Don't Accept Food From Strangers
by Randy Magnus
I was photographing the people leaving Nana Entertainment Plaza at closing time, and this kid said she was hungry and wanted soup. I told her I’d get her some. She looked 12, but said she was 19. What was strange was she wanted soup on Sukhumvit - not on Soi 4, where Nana Plaza is.
I’d been documenting the street food and their vendors all week long in the Nana area, and I knew there were a lot of them on the other side of Sukhumvit who set up for the closing Nana crowd. We walked down Sukhumvit to the pedestrian crossing just before the Nana skytrain stop, crossed over the road, and right there was a seafood soup place - the kind they put the charcoal right on the table, a clay pot of heated water on top of the charcoal and you cook the food right at your table [This is called Jim Jum - Bangkok Badboy].

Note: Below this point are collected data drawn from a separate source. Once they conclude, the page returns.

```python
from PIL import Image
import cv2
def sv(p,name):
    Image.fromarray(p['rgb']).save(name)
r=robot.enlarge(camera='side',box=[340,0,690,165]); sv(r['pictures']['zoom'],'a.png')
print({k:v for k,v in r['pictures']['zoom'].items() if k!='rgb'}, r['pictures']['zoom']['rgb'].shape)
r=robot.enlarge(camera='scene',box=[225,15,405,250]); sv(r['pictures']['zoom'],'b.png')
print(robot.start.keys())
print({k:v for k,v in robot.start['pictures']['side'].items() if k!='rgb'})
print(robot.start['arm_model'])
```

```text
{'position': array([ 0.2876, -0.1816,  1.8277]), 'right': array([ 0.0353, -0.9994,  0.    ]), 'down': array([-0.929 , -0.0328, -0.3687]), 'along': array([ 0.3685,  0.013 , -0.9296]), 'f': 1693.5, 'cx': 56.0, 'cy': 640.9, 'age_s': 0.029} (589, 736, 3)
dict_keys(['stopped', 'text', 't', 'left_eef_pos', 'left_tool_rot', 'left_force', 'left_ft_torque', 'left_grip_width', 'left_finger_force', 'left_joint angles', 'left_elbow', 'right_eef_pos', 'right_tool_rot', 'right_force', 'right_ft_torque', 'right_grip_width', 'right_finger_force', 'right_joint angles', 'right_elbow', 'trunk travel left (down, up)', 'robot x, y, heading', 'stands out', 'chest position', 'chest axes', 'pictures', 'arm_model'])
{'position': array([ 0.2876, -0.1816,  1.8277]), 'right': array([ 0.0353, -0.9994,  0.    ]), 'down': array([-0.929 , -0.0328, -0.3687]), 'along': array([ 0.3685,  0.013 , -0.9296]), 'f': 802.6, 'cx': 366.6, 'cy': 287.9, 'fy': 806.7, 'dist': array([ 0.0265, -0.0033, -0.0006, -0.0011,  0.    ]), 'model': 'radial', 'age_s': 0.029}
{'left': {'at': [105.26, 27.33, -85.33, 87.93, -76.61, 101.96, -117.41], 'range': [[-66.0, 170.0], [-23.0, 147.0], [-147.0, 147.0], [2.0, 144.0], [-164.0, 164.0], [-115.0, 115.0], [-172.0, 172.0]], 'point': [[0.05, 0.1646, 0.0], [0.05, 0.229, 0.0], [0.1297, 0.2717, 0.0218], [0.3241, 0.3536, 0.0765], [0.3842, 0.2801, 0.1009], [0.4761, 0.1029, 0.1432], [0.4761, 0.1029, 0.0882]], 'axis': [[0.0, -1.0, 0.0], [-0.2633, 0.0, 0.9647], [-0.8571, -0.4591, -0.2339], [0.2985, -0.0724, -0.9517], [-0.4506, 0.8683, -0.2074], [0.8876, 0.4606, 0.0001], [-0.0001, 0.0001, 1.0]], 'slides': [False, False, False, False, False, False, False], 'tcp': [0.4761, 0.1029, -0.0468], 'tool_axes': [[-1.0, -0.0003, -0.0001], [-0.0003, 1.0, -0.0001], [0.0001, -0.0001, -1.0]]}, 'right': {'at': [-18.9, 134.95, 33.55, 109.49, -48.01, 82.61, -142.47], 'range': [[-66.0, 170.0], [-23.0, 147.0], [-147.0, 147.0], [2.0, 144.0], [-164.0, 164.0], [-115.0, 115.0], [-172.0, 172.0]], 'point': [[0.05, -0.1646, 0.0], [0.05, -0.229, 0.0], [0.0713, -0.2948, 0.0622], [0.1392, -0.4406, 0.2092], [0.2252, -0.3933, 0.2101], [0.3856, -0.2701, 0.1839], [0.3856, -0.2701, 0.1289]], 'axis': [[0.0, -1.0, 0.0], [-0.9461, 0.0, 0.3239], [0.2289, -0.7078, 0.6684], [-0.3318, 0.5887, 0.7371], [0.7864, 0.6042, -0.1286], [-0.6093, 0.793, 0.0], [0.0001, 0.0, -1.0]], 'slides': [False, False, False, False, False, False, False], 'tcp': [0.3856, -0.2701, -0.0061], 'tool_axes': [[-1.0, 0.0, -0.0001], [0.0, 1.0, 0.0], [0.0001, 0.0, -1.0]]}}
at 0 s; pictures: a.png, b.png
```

I was taking photos of her and her friend preparing the soup, drinking only water because I’d just had a hamburger at the entrance to Nana Plaza. When the soup was ready, she prepared a small bowl for me, which I refused. I should have left then and taken photos of the other vendors on the way back to Nana. But I finally agreed to eat the bowl of soup - which she had drugged.

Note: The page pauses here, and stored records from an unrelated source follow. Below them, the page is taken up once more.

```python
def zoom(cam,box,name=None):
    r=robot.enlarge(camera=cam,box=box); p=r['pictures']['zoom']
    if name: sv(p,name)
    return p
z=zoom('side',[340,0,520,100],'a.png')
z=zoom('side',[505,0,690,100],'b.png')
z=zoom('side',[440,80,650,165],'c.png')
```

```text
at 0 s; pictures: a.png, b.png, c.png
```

I woke up 12 hours later in my room at White Orchid Inn, a little boutique hotel in the alley across from the 7-11 on Soi 4 (two alleys away from Nana Plaza). She and her friend had assisted me to my hotel - only she was allowed in with me, the friend left and waited outside. Nattaya was her name on her ID, from Pattaya.
Nattaya went through all of my stuff in my room, took the cash and my two digital still cameras. She couldnt slip my video camera in her purse and get it by the receptionist, so it was saved.

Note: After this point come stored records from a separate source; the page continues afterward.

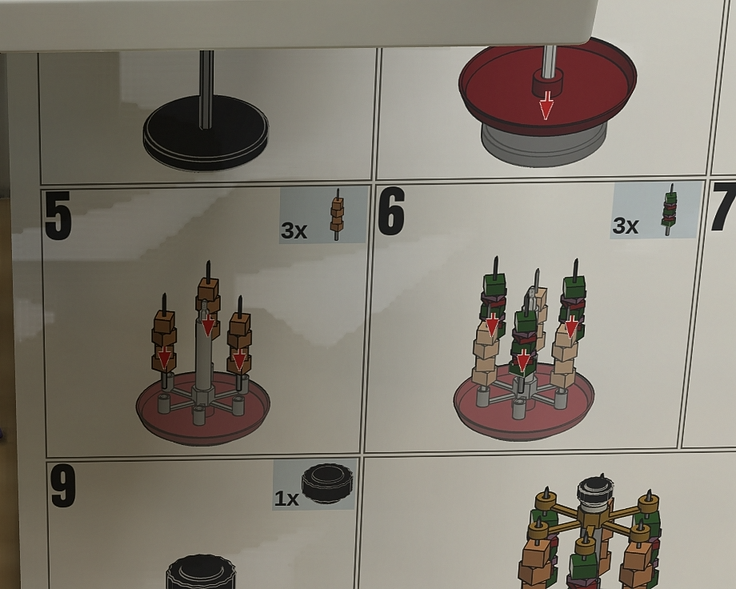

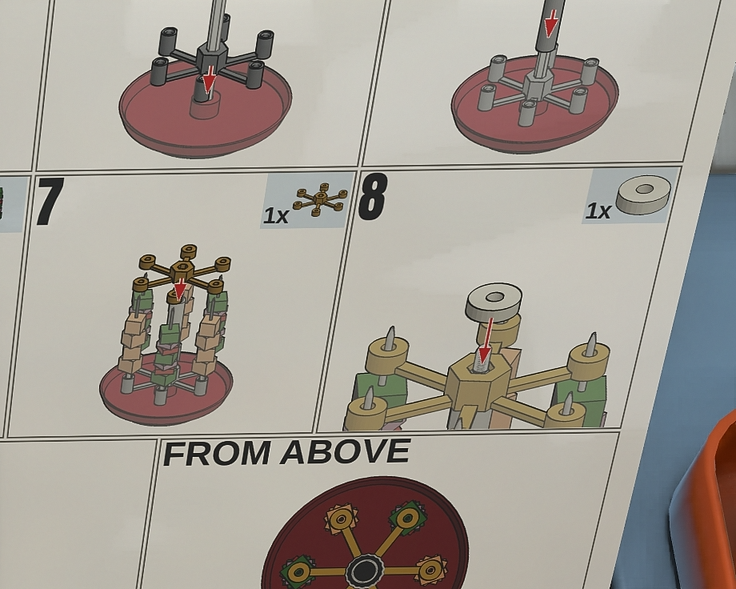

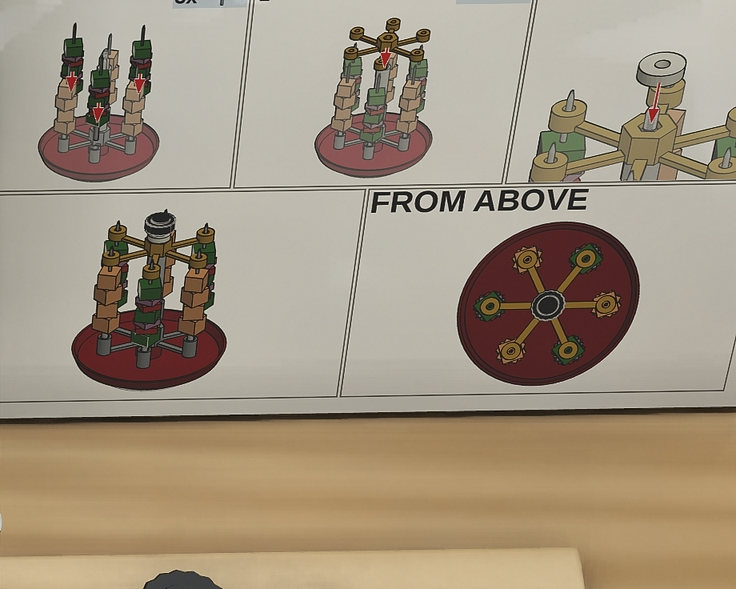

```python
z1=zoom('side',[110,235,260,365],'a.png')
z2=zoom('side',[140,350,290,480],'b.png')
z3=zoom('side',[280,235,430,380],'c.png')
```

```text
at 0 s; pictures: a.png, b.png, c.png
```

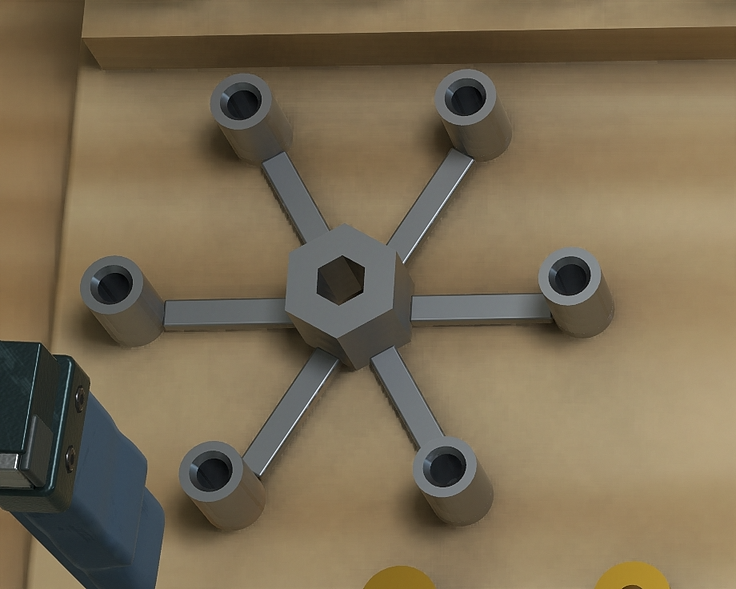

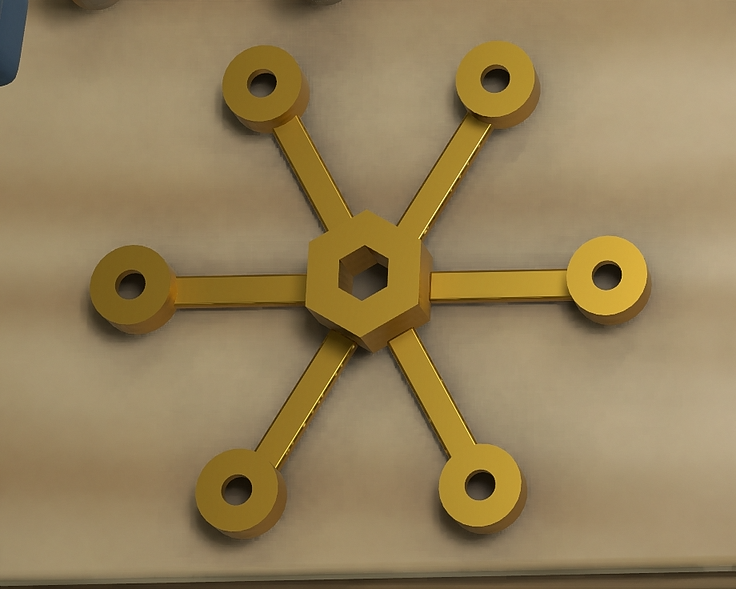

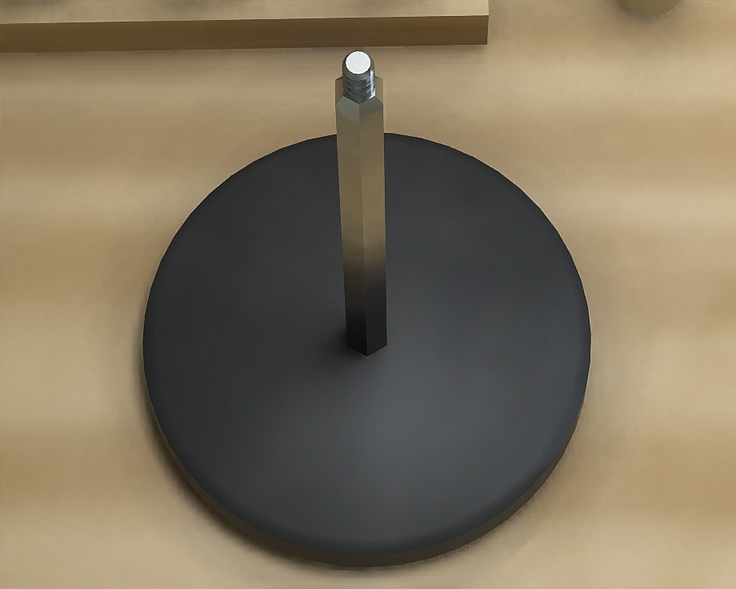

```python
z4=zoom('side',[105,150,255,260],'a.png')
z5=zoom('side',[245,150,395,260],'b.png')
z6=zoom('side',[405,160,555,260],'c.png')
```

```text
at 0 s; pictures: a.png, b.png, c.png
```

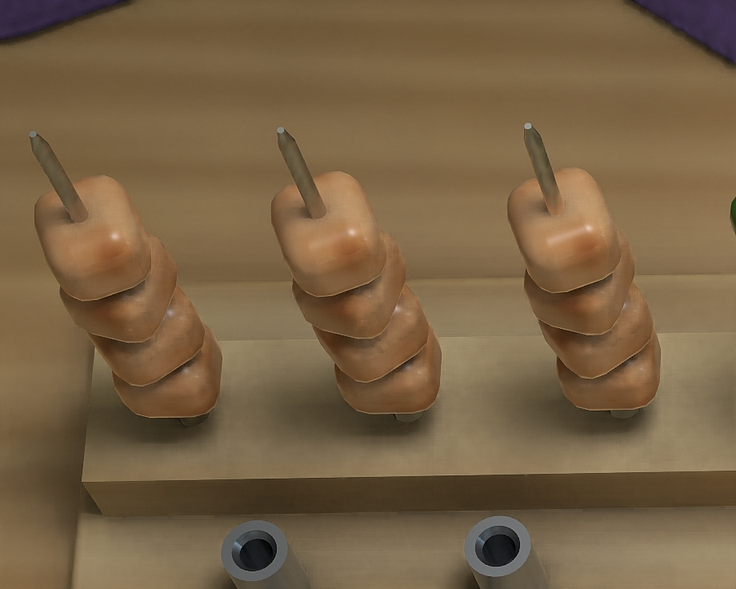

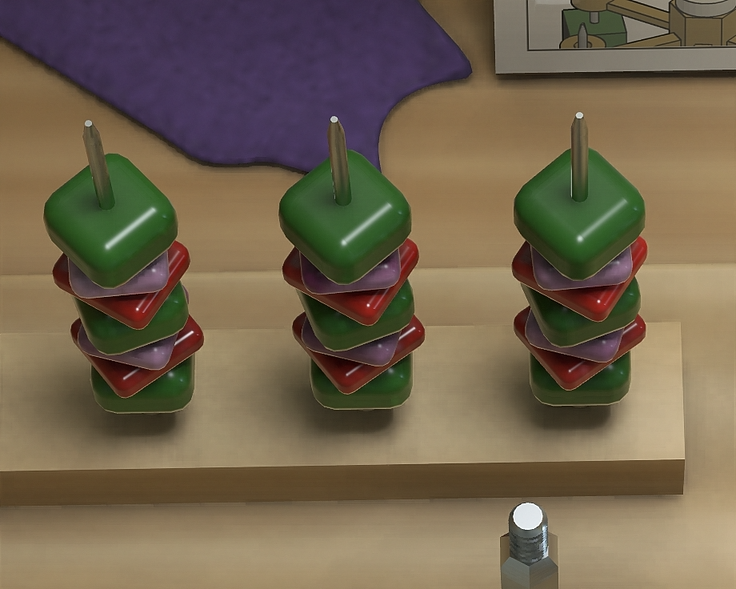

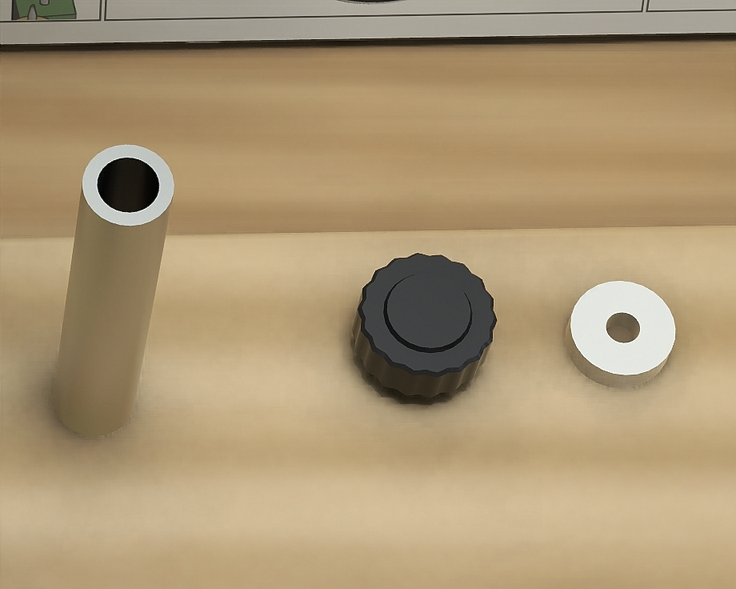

The receptionist got the information from her ID card, and I went to the police, filled out a form, and talked to another policeman, who send me to a small hospital for a urine test to verify that I had been drugged.
The receptionist at White Orchid Inn said that the police don’t do much unless you slip them some money.
I sent a letter to her and her parents to the address in Pattaya (assuming it was a valid ID), and had the receptionist at White Orchid translate the letter to Thai, asking them to return my cameras and telling them that what she did was wrong.
We’ll see what happens, if anything. She probably sold the cameras down Sukhumvit at the night market…
Footnote: Got word from my hotel that the ID was stolen from a university girl.